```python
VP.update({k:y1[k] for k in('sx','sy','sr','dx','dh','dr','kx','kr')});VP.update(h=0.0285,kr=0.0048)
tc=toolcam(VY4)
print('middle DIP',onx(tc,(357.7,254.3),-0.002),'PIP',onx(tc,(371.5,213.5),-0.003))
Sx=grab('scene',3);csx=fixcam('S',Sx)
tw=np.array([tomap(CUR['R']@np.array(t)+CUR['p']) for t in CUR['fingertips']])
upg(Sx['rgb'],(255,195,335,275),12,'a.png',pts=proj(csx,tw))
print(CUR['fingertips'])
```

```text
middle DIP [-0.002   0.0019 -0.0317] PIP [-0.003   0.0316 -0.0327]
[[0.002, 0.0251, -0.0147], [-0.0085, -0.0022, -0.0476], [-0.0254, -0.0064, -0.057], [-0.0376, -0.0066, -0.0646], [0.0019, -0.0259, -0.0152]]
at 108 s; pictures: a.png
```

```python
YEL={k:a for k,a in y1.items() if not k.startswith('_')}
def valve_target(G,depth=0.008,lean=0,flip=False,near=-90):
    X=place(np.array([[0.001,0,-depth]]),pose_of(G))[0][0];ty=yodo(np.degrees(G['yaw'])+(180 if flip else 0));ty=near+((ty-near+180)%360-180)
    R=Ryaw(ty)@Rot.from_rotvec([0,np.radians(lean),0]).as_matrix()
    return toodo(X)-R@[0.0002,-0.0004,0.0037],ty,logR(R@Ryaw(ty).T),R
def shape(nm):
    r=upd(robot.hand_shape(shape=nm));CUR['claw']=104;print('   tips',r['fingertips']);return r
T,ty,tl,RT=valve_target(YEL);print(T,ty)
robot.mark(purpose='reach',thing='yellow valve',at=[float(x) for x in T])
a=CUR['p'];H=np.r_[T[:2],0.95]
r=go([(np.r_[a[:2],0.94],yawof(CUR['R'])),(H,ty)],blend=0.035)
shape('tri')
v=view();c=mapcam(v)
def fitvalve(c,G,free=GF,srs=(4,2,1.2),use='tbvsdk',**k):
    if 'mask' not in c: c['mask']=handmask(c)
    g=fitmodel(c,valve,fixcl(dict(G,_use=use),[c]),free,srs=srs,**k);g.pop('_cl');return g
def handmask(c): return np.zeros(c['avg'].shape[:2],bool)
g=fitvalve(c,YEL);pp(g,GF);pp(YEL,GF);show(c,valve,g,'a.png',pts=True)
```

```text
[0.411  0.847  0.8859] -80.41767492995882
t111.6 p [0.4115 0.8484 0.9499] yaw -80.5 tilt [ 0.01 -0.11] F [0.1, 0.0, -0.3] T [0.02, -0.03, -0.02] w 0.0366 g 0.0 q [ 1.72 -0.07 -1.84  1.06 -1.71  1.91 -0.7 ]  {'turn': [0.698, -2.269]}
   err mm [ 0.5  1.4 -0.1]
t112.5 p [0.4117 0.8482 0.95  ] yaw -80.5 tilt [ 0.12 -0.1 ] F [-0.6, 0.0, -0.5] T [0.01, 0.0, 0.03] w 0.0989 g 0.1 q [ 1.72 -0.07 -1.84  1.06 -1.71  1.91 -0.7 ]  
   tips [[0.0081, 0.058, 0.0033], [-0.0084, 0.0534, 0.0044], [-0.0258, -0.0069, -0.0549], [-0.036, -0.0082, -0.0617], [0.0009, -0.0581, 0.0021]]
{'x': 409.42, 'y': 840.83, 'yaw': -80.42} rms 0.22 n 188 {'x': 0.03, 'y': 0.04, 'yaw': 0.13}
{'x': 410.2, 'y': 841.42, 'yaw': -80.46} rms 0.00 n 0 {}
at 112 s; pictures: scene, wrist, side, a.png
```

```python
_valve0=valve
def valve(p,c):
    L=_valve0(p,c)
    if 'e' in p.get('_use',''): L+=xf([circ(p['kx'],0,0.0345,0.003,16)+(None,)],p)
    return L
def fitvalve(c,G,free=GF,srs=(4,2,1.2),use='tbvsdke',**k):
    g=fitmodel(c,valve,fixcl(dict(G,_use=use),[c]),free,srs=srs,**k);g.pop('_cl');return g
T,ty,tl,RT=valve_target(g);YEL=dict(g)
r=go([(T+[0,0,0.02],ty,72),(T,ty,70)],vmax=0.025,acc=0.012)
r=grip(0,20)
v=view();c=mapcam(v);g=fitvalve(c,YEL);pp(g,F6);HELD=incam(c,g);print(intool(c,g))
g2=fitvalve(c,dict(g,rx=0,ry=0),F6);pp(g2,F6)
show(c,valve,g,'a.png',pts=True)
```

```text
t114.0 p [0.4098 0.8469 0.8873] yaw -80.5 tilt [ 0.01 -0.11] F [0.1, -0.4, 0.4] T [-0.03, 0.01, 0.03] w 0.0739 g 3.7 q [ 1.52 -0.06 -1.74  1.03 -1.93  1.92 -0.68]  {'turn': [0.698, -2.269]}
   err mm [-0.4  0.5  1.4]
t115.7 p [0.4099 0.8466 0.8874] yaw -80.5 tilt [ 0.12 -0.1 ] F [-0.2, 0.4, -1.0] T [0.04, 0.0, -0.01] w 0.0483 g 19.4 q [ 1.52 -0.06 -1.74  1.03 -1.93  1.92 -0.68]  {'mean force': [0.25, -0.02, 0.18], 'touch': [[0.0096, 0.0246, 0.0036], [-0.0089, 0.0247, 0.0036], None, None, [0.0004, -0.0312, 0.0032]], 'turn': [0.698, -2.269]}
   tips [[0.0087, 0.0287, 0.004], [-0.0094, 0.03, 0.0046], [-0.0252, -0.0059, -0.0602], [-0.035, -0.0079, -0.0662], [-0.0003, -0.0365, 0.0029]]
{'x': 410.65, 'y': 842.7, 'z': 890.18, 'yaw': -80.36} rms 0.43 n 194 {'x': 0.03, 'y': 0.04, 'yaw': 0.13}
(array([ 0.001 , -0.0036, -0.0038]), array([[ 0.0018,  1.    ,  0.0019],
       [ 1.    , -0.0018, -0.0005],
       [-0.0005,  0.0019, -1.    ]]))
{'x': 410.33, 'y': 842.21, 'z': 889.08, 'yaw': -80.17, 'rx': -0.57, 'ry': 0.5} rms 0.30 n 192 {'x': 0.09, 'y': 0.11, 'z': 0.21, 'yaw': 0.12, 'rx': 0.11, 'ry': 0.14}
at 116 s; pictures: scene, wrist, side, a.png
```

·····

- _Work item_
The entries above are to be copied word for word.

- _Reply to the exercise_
```python
VP.update({k:y1[k] for k in('sx','sy','sr','dx','dh','dr','kx','kr')});VP.update(h=0.0285,kr=0.0048)
tc=toolcam(VY4)
print('middle DIP',onx(tc,(357.7,254.3),-0.002),'PIP',onx(tc,(371.5,213.5),-0.003))
Sx=grab('scene',3);csx=fixcam('S',Sx)
tw=np.array([tomap(CUR['R']@np.array(t)+CUR['p']) for t in CUR['fingertips']])
upg(Sx['rgb'],(255,195,335,275),12,'a.png',pts=proj(csx,tw))
print(CUR['fingertips'])
```

```text
middle DIP [-0.002   0.0019 -0.0317] PIP [-0.003   0.0316 -0.0327]
[[0.002, 0.0251, -0.0147], [-0.0085, -0.0022, -0.0476], [-0.0254, -0.0064, -0.057], [-0.0376, -0.0066, -0.0646], [0.0019, -0.0259, -0.0152]]
at 108 s; pictures: a.png
```

```python
YEL={k:a for k,a in y1.items() if not k.startswith('_')}
def valve_target(G,depth=0.008,lean=0,flip=False,near=-90):
    X=place(np.array([[0.001,0,-depth]]),pose_of(G))[0][0];ty=yodo(np.degrees(G['yaw'])+(180 if flip else 0));ty=near+((ty-near+180)%360-180)
    R=Ryaw(ty)@Rot.from_rotvec([0,np.radians(lean),0]).as_matrix()
    return toodo(X)-R@[0.0002,-0.0004,0.0037],ty,logR(R@Ryaw(ty).T),R
def shape(nm):
    r=upd(robot.hand_shape(shape=nm));CUR['claw']=104;print('   tips',r['fingertips']);return r
T,ty,tl,RT=valve_target(YEL);print(T,ty)
robot.mark(purpose='reach',thing='yellow valve',at=[float(x) for x in T])
a=CUR['p'];H=np.r_[T[:2],0.95]
r=go([(np.r_[a[:2],0.94],yawof(CUR['R'])),(H,ty)],blend=0.035)
shape('tri')
v=view();c=mapcam(v)
def fitvalve(c,G,free=GF,srs=(4,2,1.2),use='tbvsdk',**k):
    if 'mask' not in c: c['mask']=handmask(c)
    g=fitmodel(c,valve,fixcl(dict(G,_use=use),[c]),free,srs=srs,**k);g.pop('_cl');return g
def handmask(c): return np.zeros(c['avg'].shape[:2],bool)
g=fitvalve(c,YEL);pp(g,GF);pp(YEL,GF);show(c,valve,g,'a.png',pts=True)
```

```text
[0.411  0.847  0.8859] -80.41767492995882
t111.6 p [0.4115 0.8484 0.9499] yaw -80.5 tilt [ 0.01 -0.11] F [0.1, 0.0, -0.3] T [0.02, -0.03, -0.02] w 0.0366 g 0.0 q [ 1.72 -0.07 -1.84  1.06 -1.71  1.91 -0.7 ]  {'turn': [0.698, -2.269]}
   err mm [ 0.5  1.4 -0.1]
t112.5 p [0.4117 0.8482 0.95  ] yaw -80.5 tilt [ 0.12 -0.1 ] F [-0.6, 0.0, -0.5] T [0.01, 0.0, 0.03] w 0.0989 g 0.1 q [ 1.72 -0.07 -1.84  1.06 -1.71  1.91 -0.7 ]  
   tips [[0.0081, 0.058, 0.0033], [-0.0084, 0.0534, 0.0044], [-0.0258, -0.0069, -0.0549], [-0.036, -0.0082, -0.0617], [0.0009, -0.0581, 0.0021]]
{'x': 409.42, 'y': 840.83, 'yaw': -80.42} rms 0.22 n 188 {'x': 0.03, 'y': 0.04, 'yaw': 0.13}
{'x': 410.2, 'y': 841.42, 'yaw': -80.46} rms 0.00 n 0 {}
at 112 s; pictures: scene, wrist, side, a.png
```

```python
_valve0=valve
def valve(p,c):
    L=_valve0(p,c)
    if 'e' in p.get('_use',''): L+=xf([circ(p['kx'],0,0.0345,0.003,16)+(None,)],p)
    return L
def fitvalve(c,G,free=GF,srs=(4,2,1.2),use='tbvsdke',**k):
    g=fitmodel(c,valve,fixcl(dict(G,_use=use),[c]),free,srs=srs,**k);g.pop('_cl');return g
T,ty,tl,RT=valve_target(g);YEL=dict(g)
r=go([(T+[0,0,0.02],ty,72),(T,ty,70)],vmax=0.025,acc=0.012)
r=grip(0,20)
v=view();c=mapcam(v);g=fitvalve(c,YEL);pp(g,F6);HELD=incam(c,g);print(intool(c,g))
g2=fitvalve(c,dict(g,rx=0,ry=0),F6);pp(g2,F6)
show(c,valve,g,'a.png',pts=True)
```

```text
t114.0 p [0.4098 0.8469 0.8873] yaw -80.5 tilt [ 0.01 -0.11] F [0.1, -0.4, 0.4] T [-0.03, 0.01, 0.03] w 0.0739 g 3.7 q [ 1.52 -0.06 -1.74  1.03 -1.93  1.92 -0.68]  {'turn': [0.698, -2.269]}
   err mm [-0.4  0.5  1.4]
t115.7 p [0.4099 0.8466 0.8874] yaw -80.5 tilt [ 0.12 -0.1 ] F [-0.2, 0.4, -1.0] T [0.04, 0.0, -0.01] w 0.0483 g 19.4 q [ 1.52 -0.06 -1.74  1.03 -1.93  1.92 -0.68]  {'mean force': [0.25, -0.02, 0.18], 'touch': [[0.0096, 0.0246, 0.0036], [-0.0089, 0.0247, 0.0036], None, None, [0.0004, -0.0312, 0.0032]], 'turn': [0.698, -2.269]}
   tips [[0.0087, 0.0287, 0.004], [-0.0094, 0.03, 0.0046], [-0.0252, -0.0059, -0.0602], [-0.035, -0.0079, -0.0662], [-0.0003, -0.0365, 0.0029]]
{'x': 410.65, 'y': 842.7, 'z': 890.18, 'yaw': -80.36} rms 0.43 n 194 {'x': 0.03, 'y': 0.04, 'yaw': 0.13}
(array([ 0.001 , -0.0036, -0.0038]), array([[ 0.0018,  1.    ,  0.0019],
       [ 1.    , -0.0018, -0.0005],
       [-0.0005,  0.0019, -1.    ]]))
{'x': 410.33, 'y': 842.21, 'z': 889.08, 'yaw': -80.17, 'rx': -0.57, 'ry': 0.5} rms 0.30 n 192 {'x': 0.09, 'y': 0.11, 'z': 0.21, 'yaw': 0.12, 'rx': 0.11, 'ry': 0.14}
at 116 s; pictures: scene, wrist, side, a.png
```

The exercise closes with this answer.